VII - A PROVA E SEU DUPLO JUÍZO DE VALIDADE

            É cabível executar um compartimento dos efeitos da declaração judicial de nulidade de uma mesma prova, ou seja, é possível que uma prova seja declarada inválida para alguns investigados, mas por outra monta, seja usada contra outros investigados.

            Nessa inteligência, a própria jurisprudência do STF, manifesta-se nesse sentido que “Eventual nulidade decorrente de inobservância da prerrogativa de foro não se estende aos agentes que não se enquadram nessa condição”. (STF, Plenário, Rcl nº 25537-DF e AC nº 4297-DF, Rel. Min. Edson Fachin, julgados em 26/06/2019).

            No mesmo sentido, e de acordo com a manifestação da Corte Maior, a declaração de imprestabilidade dos elementos de prova, angariados em eventual usurpação da competência criminal do Supremo Tribunal Federal não alcançaria aqueles destituídos de foro por prerrogativa de função. (STF, 2ª Turma, Rcl 25497 AgR, Rel. Ministro Dias Toffoli, julgado em 14/02/2017). (Grifei).

            Na mesma inteligência, “A usurpação da competência do STF, traz como consequência a inviabilidade de tais elementos operarem sobre a esfera penal do denunciado. Precedentes desta Corte. Conclusão que não alcança os acusados destituídos de foro por prerrogativa de função”. (STF, Plenário, Inquérito nº 2842, Rel. Ministro Ricardo Lewandowski, julgado em 02/05/2013). (Grifei).

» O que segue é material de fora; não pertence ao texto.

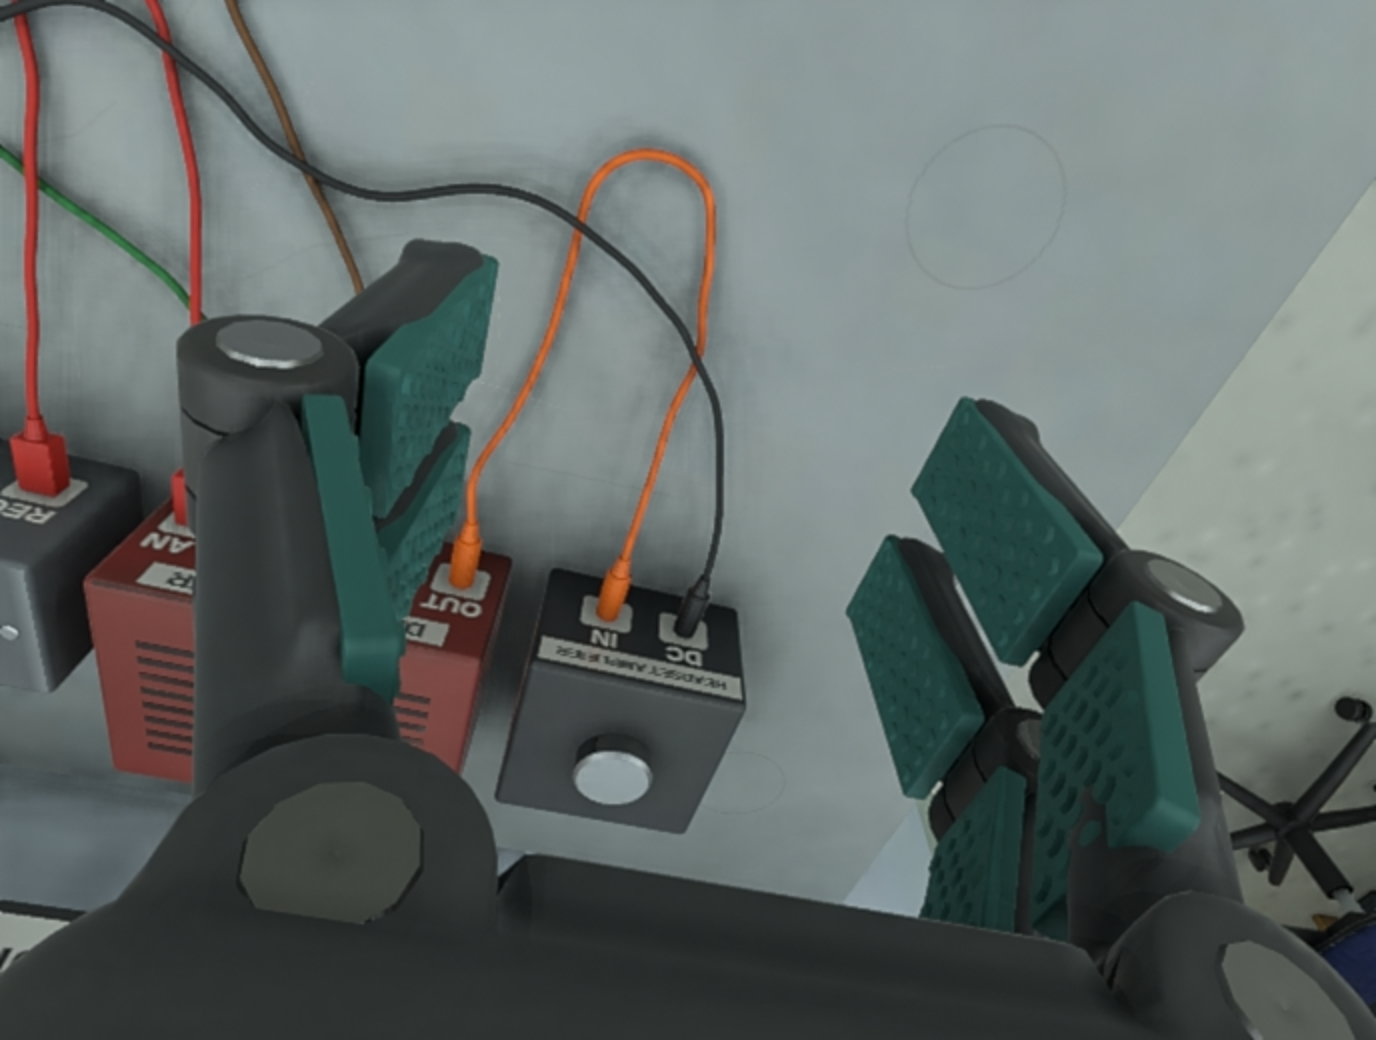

            Destarte, chega-se à ilação de que as provas colhidas por determinação do Juiz de primeira instância da Justiça Comum Federal são consideradas nulas para os parlamentares envolvidos, porém podem ser consideradas válidas para os demais investigados, que não gozam do foro especial de prerrogativa de função.

            Diante do tudo que foi exposicionado, conclui-se que, in casu,  a reconhecida usurpação da competência do STF, alegada pela 2ª Turma do STF, no julgamento datado de 26/06/2018, onde as provas coletadas na residência de Paulo Bernardo foram consideradas ilegais e consequentemente, não podendo ser utilizadas na investigação, uma vez que a casa é residência comum da senadora, Gleisi Hoffmann, esposa do investigado, é possuidora do foro especial de prerrogativa de função, mas que não estava inserida no rol dos investigados, não prejudicou os elementos probatórios colhidos na residência de Paulo Bernardo, simplesmente porque as provas estavam direcionadas exclusivamente ao investigado, assim como Paulo Bernardo já não possuía foro especial por prerrogativa de função, no momento da sua prisão e no cumprimento do mandado de busca e apreensão pela Polícia Federal.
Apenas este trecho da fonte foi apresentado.